A critica literária de Fernando Pessoa sobre a “Romaria”: elogio ou ironia?



A opinião de Fernando Pessoa sobre a obra e a figura de Vasco Reis não é pacífica. O autor da Mensagem escreveu mesmo sobre A Romaria, livro que tinha ficado à frente daquele no concurso do SPN de 1934. Mas enquanto que no website "Um Fernando Pessoa" se refere que esta “crítica, honesta e subtil, parece prova evidente de que [Pessoa] não guardara rancores do prémio que lhe fora a ele mesmo concedido”, já José Blanco, num ensaio intitulado “A verdade sobre a Mensagem” aponta para o sentido oposto:

E, se Fernando Pessoa ficou por ventura melindrado com a decisão do júri, vingou-se, com luva branca, do seu “rival” e co-premiado Vasco Reis, publicando no Diário de Lisboa, de 4 de Janeiro de 1935, uma crítica generosamente elogiosa (como eram, normalmente, as que fazia aos livros de amigos e conhecidos).

Como em regra acontecia nos seus escritos de crítica literária, o verdadeiro intuito deste texto era denegrir, uma vez mais, duas das suas bêtes-noires: a Igreja Católica, em geral, e o catolicismo português, em particular, a que chamou “meiguice religiosa, preguiçosamente incerta do em que realmente crê”. O Padre Vasco Reis, escreve Pessoa, “a quem Deus fez ser franciscano para fins simbólicos – pertence portuguêsmente a este catolicismo amoroso”. Os louvores à obra seguem depois destas linhas assassinas...

Deixamos aqui um fragmento da crítica de Pessoa dirigida à Romaria, para que o leitor destas linhas possa decidir por si quando ao verdadeiro intuito do poeta:

“Em seu paganismo cristianíssimo, em seu sobrenaturalismo humano, esse poema é organicamente português.
O poema é cristão no sentido particular de católico e por isso mesmo é pagão.

[...] Entre os portugueses, em quem, em meu entender a emoção supera a  paixão – e é isto, creio, o que radicalmente, nos distingue dos vários espanhóis – o catolicismo assume naturalmente o que poderemos chamar o aspecto franciscano, que é, por assim dizer o aspecto essencialmente emotivo do cristianismo católico.

[...] O padre Vasco Reis – a quem Deus fez ser franciscano para fins simbólicos – pertence portguêsmente a este catolicismo amoroso. O seu livro, fortemente concebido e suavemente realizado, vive uma atmosfera e ternura e de luz, como uma Hélade de bruma molhada de sol. Não conheço livro, em prosa ou verso, que interprete tão pagãmente, tão cistãmente, a alma religiosa de Portugal. E por trás disto tudo paira – fundo contra que o visível se destaca – qualquer coisa de imprecisamente emblemático, coordenadamente incerto, com que se comove não propriamente a emoção, mas a inteligência. Isso, porém, já não é Portugal: é talento.”

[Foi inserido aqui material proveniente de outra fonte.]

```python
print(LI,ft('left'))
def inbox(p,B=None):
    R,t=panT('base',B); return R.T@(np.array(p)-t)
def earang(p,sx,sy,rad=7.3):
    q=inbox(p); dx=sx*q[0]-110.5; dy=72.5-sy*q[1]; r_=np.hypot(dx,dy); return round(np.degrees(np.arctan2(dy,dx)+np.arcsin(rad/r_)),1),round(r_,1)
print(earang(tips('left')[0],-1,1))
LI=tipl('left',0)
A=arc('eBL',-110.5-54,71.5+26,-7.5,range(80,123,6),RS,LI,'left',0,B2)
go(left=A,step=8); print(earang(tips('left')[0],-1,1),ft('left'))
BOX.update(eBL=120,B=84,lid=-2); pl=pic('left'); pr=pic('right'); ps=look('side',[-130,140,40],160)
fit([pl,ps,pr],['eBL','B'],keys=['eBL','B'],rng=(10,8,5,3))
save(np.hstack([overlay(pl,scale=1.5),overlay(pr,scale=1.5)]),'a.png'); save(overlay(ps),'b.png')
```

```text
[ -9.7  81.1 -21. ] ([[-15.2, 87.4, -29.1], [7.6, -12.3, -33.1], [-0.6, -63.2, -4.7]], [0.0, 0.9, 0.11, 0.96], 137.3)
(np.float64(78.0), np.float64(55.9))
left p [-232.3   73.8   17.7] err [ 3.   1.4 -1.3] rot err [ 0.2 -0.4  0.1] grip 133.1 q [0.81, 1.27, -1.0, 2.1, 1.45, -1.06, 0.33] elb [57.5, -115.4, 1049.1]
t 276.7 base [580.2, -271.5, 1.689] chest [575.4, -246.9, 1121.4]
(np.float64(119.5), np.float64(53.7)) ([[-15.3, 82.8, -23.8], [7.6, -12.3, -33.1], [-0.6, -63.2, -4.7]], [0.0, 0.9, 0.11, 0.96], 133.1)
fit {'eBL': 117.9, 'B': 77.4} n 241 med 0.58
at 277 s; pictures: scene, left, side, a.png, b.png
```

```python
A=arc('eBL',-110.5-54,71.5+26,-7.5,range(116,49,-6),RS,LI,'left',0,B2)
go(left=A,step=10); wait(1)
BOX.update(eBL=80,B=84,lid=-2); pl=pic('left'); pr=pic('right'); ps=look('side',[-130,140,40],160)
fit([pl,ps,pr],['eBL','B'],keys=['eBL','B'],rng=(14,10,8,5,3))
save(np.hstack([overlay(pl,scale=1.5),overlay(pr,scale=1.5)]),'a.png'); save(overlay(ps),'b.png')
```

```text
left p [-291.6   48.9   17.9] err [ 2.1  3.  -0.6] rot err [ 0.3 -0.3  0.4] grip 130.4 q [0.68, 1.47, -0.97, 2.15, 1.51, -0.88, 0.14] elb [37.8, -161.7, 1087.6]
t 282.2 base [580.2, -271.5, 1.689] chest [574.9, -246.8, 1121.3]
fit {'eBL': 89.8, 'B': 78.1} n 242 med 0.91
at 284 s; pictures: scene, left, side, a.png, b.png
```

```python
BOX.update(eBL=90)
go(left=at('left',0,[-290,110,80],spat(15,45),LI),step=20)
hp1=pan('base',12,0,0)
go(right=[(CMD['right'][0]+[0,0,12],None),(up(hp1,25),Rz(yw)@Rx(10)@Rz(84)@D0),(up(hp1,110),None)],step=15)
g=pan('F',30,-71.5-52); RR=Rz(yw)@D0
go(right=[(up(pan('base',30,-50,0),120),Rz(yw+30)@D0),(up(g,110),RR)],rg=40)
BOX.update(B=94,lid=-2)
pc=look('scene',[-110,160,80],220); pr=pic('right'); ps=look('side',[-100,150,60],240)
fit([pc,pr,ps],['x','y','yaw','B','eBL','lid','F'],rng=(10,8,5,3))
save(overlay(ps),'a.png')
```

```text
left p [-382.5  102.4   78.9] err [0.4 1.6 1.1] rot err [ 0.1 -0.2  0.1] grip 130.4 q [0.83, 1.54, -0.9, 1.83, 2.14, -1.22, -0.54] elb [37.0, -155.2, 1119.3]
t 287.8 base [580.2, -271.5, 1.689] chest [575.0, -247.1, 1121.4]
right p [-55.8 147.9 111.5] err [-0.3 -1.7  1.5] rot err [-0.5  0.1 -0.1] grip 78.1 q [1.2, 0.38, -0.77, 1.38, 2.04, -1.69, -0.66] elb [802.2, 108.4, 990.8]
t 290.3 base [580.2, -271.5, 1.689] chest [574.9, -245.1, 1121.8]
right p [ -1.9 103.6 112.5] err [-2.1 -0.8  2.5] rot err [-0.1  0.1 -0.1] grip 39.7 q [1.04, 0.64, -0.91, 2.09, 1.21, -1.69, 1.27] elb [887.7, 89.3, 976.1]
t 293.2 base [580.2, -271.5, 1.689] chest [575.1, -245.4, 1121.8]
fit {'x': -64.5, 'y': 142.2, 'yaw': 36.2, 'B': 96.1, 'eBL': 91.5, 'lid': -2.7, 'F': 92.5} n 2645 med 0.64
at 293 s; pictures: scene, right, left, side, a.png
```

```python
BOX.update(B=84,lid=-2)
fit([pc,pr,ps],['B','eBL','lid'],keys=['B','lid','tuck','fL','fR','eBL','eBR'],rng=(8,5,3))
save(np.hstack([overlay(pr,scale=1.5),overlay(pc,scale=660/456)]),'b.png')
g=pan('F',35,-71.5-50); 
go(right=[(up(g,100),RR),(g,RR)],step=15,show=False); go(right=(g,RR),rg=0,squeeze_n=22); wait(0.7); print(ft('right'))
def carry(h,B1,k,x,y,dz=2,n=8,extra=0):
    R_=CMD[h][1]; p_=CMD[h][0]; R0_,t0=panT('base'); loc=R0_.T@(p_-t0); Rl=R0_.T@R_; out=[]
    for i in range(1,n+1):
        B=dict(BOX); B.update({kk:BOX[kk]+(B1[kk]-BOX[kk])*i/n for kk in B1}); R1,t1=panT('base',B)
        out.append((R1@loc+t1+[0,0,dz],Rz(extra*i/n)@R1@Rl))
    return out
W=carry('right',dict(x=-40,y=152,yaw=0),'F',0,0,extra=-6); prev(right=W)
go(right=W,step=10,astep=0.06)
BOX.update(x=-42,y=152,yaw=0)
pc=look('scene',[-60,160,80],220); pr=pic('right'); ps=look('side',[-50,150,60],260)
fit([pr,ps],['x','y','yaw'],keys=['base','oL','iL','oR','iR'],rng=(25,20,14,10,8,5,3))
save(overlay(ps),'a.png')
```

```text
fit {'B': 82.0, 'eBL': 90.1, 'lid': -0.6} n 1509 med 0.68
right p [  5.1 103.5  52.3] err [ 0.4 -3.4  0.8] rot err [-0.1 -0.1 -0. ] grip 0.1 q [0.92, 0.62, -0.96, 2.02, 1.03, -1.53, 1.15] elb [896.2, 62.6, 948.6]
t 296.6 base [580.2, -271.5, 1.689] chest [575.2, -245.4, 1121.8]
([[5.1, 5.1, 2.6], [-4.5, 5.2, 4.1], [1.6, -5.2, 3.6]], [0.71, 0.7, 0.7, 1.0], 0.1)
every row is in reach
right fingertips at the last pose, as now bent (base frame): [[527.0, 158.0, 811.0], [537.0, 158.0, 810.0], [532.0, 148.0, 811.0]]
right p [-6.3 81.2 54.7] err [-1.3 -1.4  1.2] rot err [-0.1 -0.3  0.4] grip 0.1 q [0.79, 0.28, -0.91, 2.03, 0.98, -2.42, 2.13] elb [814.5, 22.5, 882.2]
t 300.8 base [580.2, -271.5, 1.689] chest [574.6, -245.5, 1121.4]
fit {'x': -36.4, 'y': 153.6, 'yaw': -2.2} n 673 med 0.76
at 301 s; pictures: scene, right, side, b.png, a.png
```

PESSOA, Fernando, “A Romaria”, in Apreciações Literárias. Bosquejos e Esquemas Críticos, Aveiro, Editora Estante, 1990, p. 41-42. Publicado originalmente in Diário de Lisboa (Suplemento Literário), Lisboa, 4 de Janeiro de 1935.

Na imagem: cena do filme “Poesia de Segunda Categoria”. Durante a cerimónia de entrega dos Prémios Literários 1934 do SPN, António Ferro (interpretado por João Didelet) pede a Cecília Meireles (interpretada por Diana Costa e Silva) que leia um poema de Vasco Reis.